The sentencing hearing for an ex-Anglican priest who molested two Yukon First Nations boys in the '80s began Friday, with the Crown arguing the now-77-year-old deserves to spend an additional decade behind bars.
David Norton, who was charged in 2022, was found guilty last week of two counts each of historic sexual assault, sexual assault and sexual interference following a two-day trial that saw both victims testify.
Norton worked in the Yukon, including at the Old Log Church in Whitehorse, between 1983 and 1987. The victims testified he quickly became a guardian and role model-like figure in their lives, teaching them to read and taking them on outings and trips.
They also testified they slept in Norton's bed at the Old Log Church rectory and on occasion, woke up to him groping them or masturbating next to them.
Both victims, now in their 40s, also said that while Norton's actions continue to have an impact on their lives, they'd forgiven him and wished him no harm.
While Yukon Territorial Court Chief Judge Michael Cozens made findings of guilt on all six charges against Norton, he initially only convicted the ex-priest on the sexual interference charges due to a legal principle on overlapping criminal charges. With the agreement of the Crown and defence on Friday, he changed the convictions to the historic sexual assault charges as the crime of sexual interference didn't exist in Canadian law until 1985.

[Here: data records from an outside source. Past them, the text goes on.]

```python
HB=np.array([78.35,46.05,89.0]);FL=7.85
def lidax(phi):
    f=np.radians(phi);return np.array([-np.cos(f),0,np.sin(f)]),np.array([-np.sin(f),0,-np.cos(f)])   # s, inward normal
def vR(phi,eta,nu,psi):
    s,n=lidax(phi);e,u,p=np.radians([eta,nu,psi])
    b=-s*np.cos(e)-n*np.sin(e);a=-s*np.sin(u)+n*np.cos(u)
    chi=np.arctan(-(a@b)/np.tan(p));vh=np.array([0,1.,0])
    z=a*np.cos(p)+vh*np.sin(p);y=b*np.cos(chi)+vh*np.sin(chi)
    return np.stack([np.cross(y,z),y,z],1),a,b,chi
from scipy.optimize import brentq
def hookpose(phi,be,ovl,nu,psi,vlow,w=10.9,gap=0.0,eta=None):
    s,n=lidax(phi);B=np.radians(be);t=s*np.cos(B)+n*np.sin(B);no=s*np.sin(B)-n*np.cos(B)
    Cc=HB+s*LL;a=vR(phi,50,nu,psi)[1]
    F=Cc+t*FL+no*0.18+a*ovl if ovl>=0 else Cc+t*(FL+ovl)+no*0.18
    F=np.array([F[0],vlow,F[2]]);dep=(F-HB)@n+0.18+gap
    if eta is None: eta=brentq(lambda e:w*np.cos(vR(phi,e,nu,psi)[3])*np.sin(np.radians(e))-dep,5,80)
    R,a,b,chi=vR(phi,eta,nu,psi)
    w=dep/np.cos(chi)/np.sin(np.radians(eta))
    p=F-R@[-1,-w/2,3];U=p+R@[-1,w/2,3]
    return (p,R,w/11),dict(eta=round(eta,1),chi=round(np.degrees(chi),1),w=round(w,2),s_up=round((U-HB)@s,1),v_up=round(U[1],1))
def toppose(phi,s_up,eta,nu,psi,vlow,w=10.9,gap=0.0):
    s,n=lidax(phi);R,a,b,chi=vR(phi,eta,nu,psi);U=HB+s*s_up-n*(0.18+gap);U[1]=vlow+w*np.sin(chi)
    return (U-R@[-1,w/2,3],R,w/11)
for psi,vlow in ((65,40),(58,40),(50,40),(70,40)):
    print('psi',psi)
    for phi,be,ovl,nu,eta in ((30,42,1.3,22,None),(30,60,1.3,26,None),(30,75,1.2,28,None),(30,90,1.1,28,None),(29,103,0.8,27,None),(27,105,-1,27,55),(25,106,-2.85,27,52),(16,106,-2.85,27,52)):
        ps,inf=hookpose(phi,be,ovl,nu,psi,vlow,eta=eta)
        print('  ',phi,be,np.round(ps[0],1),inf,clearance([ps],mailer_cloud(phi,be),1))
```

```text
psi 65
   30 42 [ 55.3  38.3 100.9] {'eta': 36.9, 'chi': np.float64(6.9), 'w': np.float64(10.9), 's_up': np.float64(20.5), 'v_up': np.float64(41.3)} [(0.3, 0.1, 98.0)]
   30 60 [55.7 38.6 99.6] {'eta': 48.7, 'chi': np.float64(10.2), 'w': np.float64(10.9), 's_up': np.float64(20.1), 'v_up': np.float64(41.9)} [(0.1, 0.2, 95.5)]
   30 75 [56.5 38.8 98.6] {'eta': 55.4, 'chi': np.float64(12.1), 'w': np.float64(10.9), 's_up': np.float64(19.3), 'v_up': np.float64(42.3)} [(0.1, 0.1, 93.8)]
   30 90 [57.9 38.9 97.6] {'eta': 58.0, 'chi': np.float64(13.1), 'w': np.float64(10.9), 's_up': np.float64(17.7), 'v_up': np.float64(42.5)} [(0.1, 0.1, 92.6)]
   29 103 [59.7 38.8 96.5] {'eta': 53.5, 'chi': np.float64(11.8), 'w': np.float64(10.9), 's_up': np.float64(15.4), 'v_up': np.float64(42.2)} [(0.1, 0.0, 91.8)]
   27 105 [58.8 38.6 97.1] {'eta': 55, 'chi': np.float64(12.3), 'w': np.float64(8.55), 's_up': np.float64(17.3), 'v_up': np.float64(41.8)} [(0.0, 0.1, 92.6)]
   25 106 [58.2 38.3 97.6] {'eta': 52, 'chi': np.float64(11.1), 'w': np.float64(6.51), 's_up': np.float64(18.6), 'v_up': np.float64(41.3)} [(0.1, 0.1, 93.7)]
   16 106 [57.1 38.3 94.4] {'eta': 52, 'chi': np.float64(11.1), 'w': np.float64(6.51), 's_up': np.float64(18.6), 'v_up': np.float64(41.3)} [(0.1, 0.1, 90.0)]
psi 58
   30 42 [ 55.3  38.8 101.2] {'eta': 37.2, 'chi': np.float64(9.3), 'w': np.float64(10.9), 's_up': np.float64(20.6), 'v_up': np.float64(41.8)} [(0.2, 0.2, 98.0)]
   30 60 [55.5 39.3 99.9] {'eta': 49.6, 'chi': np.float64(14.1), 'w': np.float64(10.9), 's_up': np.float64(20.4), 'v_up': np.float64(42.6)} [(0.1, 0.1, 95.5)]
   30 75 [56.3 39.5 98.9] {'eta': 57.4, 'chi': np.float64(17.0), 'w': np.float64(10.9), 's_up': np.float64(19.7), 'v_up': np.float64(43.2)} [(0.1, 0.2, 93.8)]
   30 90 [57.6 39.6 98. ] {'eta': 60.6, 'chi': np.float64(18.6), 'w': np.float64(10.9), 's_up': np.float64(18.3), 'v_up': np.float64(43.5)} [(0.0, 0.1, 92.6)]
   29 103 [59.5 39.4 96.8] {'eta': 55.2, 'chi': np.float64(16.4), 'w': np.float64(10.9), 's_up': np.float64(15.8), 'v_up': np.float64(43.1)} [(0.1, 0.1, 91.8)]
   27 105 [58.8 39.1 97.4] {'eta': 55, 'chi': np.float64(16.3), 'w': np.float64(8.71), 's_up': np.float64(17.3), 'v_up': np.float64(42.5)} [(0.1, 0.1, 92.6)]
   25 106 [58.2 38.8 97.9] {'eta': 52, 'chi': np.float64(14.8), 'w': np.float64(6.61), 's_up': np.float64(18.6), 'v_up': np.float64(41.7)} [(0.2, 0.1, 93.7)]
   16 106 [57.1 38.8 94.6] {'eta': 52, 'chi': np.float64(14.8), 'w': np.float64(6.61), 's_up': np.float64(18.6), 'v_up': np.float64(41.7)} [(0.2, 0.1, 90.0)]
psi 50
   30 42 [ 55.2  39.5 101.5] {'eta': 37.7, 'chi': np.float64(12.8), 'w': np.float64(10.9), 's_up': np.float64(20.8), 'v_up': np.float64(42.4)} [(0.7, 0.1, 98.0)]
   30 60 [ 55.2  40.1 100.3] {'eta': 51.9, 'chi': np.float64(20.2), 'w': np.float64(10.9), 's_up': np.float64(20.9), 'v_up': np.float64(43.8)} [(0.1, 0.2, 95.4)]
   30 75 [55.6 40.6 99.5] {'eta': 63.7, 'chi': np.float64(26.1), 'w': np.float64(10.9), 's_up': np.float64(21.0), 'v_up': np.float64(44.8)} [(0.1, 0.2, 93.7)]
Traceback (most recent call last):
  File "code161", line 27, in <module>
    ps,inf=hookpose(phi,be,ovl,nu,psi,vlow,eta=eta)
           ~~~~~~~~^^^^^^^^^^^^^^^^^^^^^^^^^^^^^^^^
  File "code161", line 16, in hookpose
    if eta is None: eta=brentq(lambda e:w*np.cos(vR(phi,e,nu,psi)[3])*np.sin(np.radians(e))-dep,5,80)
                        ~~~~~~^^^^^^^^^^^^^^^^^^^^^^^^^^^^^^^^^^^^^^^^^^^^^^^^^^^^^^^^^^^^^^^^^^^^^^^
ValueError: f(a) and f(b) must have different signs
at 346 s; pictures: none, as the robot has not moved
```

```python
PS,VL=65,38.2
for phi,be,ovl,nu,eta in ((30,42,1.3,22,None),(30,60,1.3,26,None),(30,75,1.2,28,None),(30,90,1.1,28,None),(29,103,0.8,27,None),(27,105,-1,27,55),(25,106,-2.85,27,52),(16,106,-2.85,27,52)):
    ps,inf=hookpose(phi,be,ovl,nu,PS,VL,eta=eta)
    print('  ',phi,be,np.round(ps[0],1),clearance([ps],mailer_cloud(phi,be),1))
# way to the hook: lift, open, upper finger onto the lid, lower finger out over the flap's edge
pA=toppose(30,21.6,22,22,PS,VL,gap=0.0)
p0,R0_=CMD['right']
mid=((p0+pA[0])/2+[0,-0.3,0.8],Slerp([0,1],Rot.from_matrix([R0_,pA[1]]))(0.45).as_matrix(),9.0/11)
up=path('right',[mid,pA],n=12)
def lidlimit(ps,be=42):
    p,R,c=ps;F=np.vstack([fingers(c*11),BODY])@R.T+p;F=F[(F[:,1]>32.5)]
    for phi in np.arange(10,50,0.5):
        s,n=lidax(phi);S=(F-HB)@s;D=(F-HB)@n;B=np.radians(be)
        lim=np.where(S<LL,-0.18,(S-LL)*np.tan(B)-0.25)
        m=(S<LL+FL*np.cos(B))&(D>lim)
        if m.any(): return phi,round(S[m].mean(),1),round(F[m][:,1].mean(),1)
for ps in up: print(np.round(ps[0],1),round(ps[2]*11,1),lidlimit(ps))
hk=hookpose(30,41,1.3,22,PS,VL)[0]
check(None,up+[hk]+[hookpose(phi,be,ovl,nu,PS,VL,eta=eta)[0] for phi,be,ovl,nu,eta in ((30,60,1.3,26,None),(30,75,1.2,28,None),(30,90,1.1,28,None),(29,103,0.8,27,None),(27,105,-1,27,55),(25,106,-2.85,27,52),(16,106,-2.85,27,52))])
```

In sentencing submissions, Crown attorney Noel Sinclair argued Norton deserved a sentence of five to eight years for the first victim and eight to 10 years for the second, noting the victims' ages — the younger was only six when the abuse began — as well as the serial nature of the abuse and the number of incidents each victim remembered.
While that would add up to a total of 13 to 18 years, Sinclair, acknowledging a rule about sentencing an offender on multiple charges, said the Crown was asking for an actual sentence of around 10 years.
That sentence should be served consecutively to the 13 years Norton's currently serving in Ontario for abusing Indigenous boys there, Sinclair said, arguing that allowing the sentence to be concurrent would deprive the Yukon victims of justice.
Sinclair pointed to what he said were a large number of aggravating factors in the case, including the fact that Norton had committed the "very serious sexual abuse of two separate victims" who viewed him as a "father figure" and while "clothed in the authority and respect of his sacred vestments."
"These crimes were a gross violation of Mr. Norton's trusted relationship with the [victims'] family and the … boys," he argued.
"This man was a wolf in sheep's clothing."
Sinclair noted that Norton had abused the Ontario victims both before and after his time in the Yukon and said that while the abuse hadn't occurred in a residential school, it ran "right along beside it" in terms of the systemic issues at play.